We've got stars, directing our fate
And we're praying it's not too late, Because we know we're falling from grace. . .


I had to attend this seminar thing at The Century Plaza off of the Avenue of the Stars across from the Century City Mall. Anyway, if you find yourself on the Avenue of the Stars heading towards Santa Monica and are stopped at the light on CONSTELLATION take a look at the street sign on the left, it's spelled COSTELLATION. Can you believe that shit, they misspelled it. I hear those signs are really expensive and I guess I expected someone to pay more attention to detail when it comes to huge blunders of that kind.

For those of you who don't know anything about The Century Plaza know this, it consistently ranks as one of L.A.'s Top 10 for Spa/Resorts. Whether it's true or not I can't say, I will say however that I didn't think it was all that. The facilities are just okay, the meal they served me at the seminar was mediocre (and I'm being generous when I use that term), and the parking was typical for the area (hello $18.00 dollars a day seems a bit expensive but I was in Century City). My seminar was 2 days of boring lectures.

That's wasn't the bad part, the bad part was that for my profession I am very young and I'm sick of people asking me "Did you just get out of school?" I've been out of school for a while folks, have you ever considered the fact that hey maybe I'm not young and that you are just a jurassic geezer? There was one guy at the seminar who I swear looked like the Orville Redenbacher, he even wore a bow-tie. These people are OLD and presumably very rich considering the fact that most of them were attorneys, why don't they retire? I don't get it, maybe it's the whole wanting to stay active thing, but still maybe if a few of them retired their would be some jobs for new graduates.

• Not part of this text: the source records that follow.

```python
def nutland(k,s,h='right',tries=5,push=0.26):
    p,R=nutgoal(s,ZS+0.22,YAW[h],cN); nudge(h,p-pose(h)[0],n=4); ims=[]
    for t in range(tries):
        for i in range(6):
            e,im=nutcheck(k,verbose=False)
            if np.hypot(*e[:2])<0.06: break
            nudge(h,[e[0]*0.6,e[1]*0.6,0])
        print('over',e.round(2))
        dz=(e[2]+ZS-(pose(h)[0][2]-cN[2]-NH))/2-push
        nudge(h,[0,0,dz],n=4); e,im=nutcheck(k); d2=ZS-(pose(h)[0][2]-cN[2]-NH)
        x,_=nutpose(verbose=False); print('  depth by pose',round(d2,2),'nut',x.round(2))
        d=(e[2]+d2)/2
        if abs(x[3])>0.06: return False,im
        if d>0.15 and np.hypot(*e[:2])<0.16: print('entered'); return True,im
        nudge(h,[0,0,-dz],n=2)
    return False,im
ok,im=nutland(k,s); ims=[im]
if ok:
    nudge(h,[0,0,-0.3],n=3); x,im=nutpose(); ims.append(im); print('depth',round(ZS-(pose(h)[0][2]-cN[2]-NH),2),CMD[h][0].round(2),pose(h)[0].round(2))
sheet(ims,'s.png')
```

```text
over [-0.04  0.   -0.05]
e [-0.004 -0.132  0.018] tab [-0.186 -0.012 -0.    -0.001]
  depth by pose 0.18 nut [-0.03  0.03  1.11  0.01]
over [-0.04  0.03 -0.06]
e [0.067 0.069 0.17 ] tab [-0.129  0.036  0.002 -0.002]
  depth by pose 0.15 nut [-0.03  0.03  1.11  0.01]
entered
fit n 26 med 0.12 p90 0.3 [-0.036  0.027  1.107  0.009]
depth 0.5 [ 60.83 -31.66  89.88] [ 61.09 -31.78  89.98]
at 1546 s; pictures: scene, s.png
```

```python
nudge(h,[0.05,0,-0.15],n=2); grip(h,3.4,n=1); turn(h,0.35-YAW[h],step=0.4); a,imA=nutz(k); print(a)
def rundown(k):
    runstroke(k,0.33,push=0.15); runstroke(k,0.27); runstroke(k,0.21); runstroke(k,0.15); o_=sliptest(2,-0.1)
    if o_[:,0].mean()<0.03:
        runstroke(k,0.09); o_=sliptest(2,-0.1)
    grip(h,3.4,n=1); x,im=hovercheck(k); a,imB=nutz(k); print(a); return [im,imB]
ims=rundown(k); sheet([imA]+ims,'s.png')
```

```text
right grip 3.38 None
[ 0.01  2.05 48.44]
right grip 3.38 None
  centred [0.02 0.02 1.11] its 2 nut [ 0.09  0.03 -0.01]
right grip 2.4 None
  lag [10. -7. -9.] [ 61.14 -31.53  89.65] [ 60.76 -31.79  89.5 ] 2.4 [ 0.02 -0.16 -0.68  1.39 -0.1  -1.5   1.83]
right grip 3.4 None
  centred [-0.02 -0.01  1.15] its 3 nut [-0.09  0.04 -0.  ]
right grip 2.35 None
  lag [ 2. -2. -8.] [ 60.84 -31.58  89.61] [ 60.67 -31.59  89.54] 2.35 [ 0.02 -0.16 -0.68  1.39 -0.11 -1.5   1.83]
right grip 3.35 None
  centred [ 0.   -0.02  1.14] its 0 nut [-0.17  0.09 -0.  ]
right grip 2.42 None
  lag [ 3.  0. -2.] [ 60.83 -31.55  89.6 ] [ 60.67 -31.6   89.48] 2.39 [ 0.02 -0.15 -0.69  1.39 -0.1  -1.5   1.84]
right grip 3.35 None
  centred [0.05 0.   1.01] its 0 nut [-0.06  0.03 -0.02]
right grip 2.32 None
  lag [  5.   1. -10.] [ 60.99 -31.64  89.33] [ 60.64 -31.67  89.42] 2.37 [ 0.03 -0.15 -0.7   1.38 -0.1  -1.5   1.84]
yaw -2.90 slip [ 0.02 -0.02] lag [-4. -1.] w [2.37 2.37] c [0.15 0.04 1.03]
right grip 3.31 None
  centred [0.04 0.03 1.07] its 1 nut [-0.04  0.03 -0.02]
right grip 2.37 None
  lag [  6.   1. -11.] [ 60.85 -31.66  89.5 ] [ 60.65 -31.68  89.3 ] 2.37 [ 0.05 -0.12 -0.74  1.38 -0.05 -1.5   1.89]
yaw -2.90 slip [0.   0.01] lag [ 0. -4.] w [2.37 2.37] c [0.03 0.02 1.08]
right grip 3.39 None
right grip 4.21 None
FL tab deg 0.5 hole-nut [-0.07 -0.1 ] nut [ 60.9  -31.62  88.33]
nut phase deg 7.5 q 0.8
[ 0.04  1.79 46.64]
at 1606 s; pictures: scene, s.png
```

Anyway, then I started thinking maybe it's me, maybe it's my outlook on life. Maybe I have been tainted by L.A. values. For instance, take the subject of age. People get old, but in L.A. getting old is such a no-no. When people ask my age, I'm honest. There's no getting around it, I was born a certain year and that's that. I'm getting older. However, when I ask a person in return how old they are it never ceases to amaze me how people try to dodge the issue, it's always "How old do you THINK I am?" I always feel like saying some smart ass thing like "Ordinarily, I tend to look for tell-tale signs of age such as crow's feet, but your question to my question is a dead giveaway signaling to me that you are OLD." Most of the time the people who I am asking aren't that much older (early 30s) or younger (late 20s) than me, but feel this need to protect their actual age. Since when has early 30s and lates 20s been considered old?

Superficial things like that bother me about L.A. If you want to really have a taste of L.A. culture spend a day at Century City. I used to love going to Century City back when I was in college, now I'm not too keen on it. For starters, just getting there is a test of patience. When the 405 is clear I can get from the South Bay to there in 20 minutes (no joke I've timed myself), but when there is traffic forget it (one time it took me an hour and a half and it was a SATURDAY!).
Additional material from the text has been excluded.